We are interested in the problem of unit-level counterfactual inference in the presence of unobserved confounders owing to the increasing importance of personalized decision-making in many domains: consider a recommender system interacting with a user over time where each user is provided recommendations based on observed demographics, prior engagement levels as well as certain unobserved factors. We model the underlying joint distribution through an exponential family. This reduces the task of unit-level counterfactual inference to simultaneously learning a collection of distributions of a given exponential family with different unknown parameters with single observation per distribution. We discuss a computationally efficient method for learning all of these parameters with estimation error scaling linearly with the metric entropy of the space of unknown parameters – if the parameters are s-sparse linear combination of k known vectors in p dimension, the error scales as O(s log k/p). En route, we derive sufficient conditions for compactly supported distributions to satisfy the logarithmic Sobolev inequality.
Based on a joint work with Raaz Dwivedi (Cornell), Abhin Shah (MIT) and Greg Wornell (MIT).

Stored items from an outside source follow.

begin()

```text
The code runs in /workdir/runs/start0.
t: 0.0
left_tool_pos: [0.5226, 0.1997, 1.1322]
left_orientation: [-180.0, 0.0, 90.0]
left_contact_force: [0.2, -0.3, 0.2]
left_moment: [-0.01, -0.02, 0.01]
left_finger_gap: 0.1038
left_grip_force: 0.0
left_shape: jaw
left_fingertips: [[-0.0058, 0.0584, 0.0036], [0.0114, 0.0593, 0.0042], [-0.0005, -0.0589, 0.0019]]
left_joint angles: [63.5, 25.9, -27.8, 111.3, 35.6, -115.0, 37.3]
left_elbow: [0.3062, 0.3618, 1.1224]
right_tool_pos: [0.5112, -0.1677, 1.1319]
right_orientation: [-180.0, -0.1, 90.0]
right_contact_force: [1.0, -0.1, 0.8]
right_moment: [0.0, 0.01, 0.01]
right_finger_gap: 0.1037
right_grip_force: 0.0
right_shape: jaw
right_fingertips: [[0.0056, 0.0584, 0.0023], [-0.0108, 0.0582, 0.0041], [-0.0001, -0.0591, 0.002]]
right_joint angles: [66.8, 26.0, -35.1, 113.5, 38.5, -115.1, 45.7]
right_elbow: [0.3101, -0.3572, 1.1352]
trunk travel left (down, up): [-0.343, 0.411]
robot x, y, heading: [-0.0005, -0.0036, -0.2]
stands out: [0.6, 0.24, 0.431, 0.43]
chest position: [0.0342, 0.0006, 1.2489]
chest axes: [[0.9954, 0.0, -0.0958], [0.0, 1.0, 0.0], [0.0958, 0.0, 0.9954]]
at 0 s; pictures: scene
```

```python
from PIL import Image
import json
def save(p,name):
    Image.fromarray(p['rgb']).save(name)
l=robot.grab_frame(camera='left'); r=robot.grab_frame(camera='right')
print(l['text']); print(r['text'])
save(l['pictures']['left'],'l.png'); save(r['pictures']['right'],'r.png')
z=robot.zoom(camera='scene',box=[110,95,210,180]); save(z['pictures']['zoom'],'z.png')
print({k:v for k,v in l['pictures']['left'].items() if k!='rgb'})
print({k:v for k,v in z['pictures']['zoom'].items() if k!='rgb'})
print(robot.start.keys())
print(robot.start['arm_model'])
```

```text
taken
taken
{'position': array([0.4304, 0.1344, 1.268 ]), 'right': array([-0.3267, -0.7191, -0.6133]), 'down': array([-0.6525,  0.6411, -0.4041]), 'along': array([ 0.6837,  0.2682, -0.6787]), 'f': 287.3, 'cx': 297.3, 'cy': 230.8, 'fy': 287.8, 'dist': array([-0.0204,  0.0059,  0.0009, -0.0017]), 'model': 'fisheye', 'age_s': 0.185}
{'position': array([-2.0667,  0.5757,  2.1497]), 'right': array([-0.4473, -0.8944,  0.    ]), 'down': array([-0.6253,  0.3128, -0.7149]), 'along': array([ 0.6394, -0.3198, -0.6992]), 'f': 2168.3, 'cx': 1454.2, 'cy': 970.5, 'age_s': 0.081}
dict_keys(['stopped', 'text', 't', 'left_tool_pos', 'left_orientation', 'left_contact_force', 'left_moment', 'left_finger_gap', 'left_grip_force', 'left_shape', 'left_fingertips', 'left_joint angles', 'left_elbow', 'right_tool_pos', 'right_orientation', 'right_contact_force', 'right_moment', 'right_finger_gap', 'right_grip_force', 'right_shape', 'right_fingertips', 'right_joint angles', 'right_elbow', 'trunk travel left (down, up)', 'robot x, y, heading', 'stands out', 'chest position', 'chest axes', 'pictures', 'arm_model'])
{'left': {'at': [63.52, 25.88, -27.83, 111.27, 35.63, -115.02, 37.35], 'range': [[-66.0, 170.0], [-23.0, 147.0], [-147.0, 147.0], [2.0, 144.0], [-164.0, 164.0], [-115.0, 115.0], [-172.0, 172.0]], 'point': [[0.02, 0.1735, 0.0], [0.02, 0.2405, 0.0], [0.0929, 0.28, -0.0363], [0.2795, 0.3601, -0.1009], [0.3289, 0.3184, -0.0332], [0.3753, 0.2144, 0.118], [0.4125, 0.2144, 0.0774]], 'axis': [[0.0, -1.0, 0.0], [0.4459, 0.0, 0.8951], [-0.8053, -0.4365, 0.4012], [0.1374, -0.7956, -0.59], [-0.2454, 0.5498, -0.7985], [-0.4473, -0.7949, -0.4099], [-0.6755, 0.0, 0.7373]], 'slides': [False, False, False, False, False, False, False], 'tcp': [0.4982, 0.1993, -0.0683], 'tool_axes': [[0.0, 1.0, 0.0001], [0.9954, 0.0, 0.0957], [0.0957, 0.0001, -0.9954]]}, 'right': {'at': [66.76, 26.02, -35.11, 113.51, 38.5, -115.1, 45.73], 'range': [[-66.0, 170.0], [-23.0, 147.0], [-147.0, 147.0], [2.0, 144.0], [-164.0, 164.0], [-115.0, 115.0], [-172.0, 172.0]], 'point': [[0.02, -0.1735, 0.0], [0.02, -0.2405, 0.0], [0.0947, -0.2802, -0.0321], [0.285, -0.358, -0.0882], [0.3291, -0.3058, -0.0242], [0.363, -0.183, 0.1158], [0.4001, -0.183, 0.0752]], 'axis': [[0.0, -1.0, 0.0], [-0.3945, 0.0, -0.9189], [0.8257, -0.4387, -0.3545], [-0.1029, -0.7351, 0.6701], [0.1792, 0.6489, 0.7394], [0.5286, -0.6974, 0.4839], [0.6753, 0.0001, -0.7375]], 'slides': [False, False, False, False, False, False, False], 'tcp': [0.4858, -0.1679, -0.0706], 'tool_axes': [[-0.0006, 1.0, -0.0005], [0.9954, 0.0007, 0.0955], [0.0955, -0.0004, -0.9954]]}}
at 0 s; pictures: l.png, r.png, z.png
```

Main paper: https://arxiv.org/abs/2211.08209
Related paper: https://arxiv.org/pdf/2309.06413
Biography:
Devavrat Shah is Andrew (1956) and Erna Viterbi Professor of Electrical Engineering and Computer Science at MIT where he has been teaching since 2005. He was the faculty director of Deshpande Center for Tech Innovation and the founding director of the Statistics and Data Science Center at MIT. His current research interests include algorithms for causal inference, social data processing and stochastic networks. He is a distinguished alumni of his alma mater IIT Bombay. His work has been recognized through career prizes 2008 ACM Sigmetrics Rising Star, 2010 INFORMS Erlang Prize and 2024 INFORMS Markov Lecturer; paper prizes at IEEE Infocom, ACM Sigmetrics, NeurIPS, INFORMS Applied Probability Society, INFORM Management Science and Operations Management; INFORMS George B Dantzig thesis prize and test of time awards at ACM Sigmetrics. In 2013, he co-founded the machine learning start-up Celect (part of Nike) which helps retailers optimize inventory using accurate demand forecasting. In 2019, he co-founded Ikigai Labs with the mission of bringing AI to Enterprises.